Pero al margen de estos detalles de oficio –de oficio de narrador, lo que más que ha gustado del tebeo ha sido el tratamiento de los objetos y los espacios, omnipresentes en toda la historia y sobre los que basculan los escasos momentos de intimidad real que se permiten los protagonistas. Frente a otros tebeos indies del mismo género familiarista (que por lo general se limitan a ser “bustos parlantes” en los que los acontecimientos son explicados mediante lógicas exclusivamente interpersonales), Lola centra su atención en todo un arsenal de fetiches inventados por cada personaje como depositarios de sus afectos más íntimos, y a los que recurren para mantener el tipo de “diálogo” confesional que los rigorismos sociales les impiden establecer con otras personas. Objetos y espacios sublimados así en forma de “mejor amigo” y “refugio” inventado en el que esconderse de las miradas inquisitivas, y en los que proyectar las fantasmagorías e idealizaciones personales. Cada personaje produce para sí una singular dialógica, que permite que su soledad sea vivida como un campo imaginario plagado de símbolos e iconos unipersonales que son, en última instancia, los guardianes de su identidad íntima. Estos objetos fetiche son hábilmente escogidos por Lola como simulacros que cuestionan y exhiben la especulación en torno al yo: disfraces, marionetas, espejos, muñecos… figuras espectrales y de una ternura turbia, por cuanto su artificialidad inerte es lo que les habilita como confesores secretos: son ellos los únicos que saben toda la verdad sobre los personajes, y los interruptores que distribuyen los flujos emocionales de sus dueños.

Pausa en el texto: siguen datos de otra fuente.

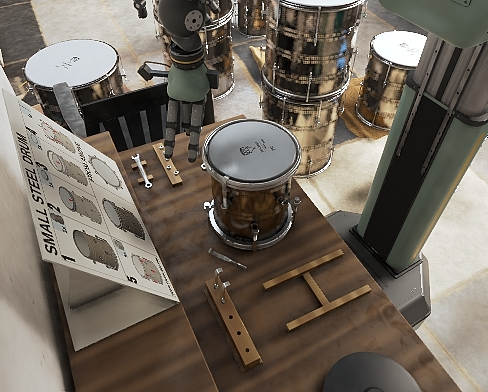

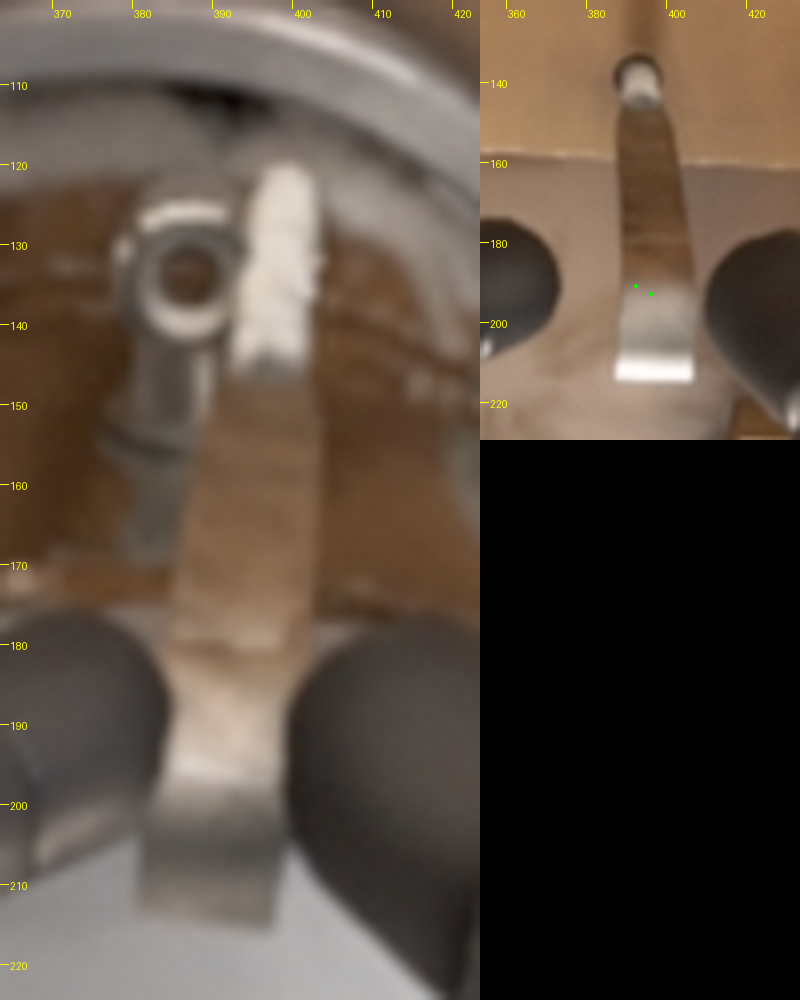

Este inusual protagonismo de lo objetual me parece uno de los detalles más potentes de “Sangre de mi sangre” y el campo en el que la autora muestra más autoridad e ingenio, hasta el punto de que quizás lo más emocionante de la narración sean esos pequeños momentos, trasversales a la historia principal, en el que cada protagonista explicita su verdad más íntima siempre en diálogo con el objeto que le sirve de asidero afectivo. Escenas a veces silenciosas, que siempre transcurren en ese limbo en el que se entremezclan recuerdos y ensoñaciones con presencias que no lo son tanto, realidades y expectativas, objetos reales y amores platónicos, lo objetual y lo objetivo y lo subjetivo… Construyendo para cada actor su universo personal, donde proyectar todo aquello que tiene prohibido la puesta en común.

(Hago un apunte off topic: como planteamiento psicosocial, este “retiro espiritual” de cada personaje a su propio universo fantasmático, como opuesto a una “realidad social” pura y dura, necesariamente castradora, es algo que supongo todos hemos sentido alguna vez: el mundo opaco de nuestros secretos, que sólo compartimos con objetos. Quizás el motivo de nuestra infinita soledad sea el hecho de que nuestro Yo es literalmente un depósito de secretos: lo que me hace ser yo es aquello que escapa del control de los demás. Y la condición inexcusable para eludir ese control, es evitar la mirada del otro. Tal vez el Yo es siempre, necesariamente, el Yo secreto. ¡Me encantan los secretos de la gente! Suelen ser asuntos que les humanizan de un modo muy tierno).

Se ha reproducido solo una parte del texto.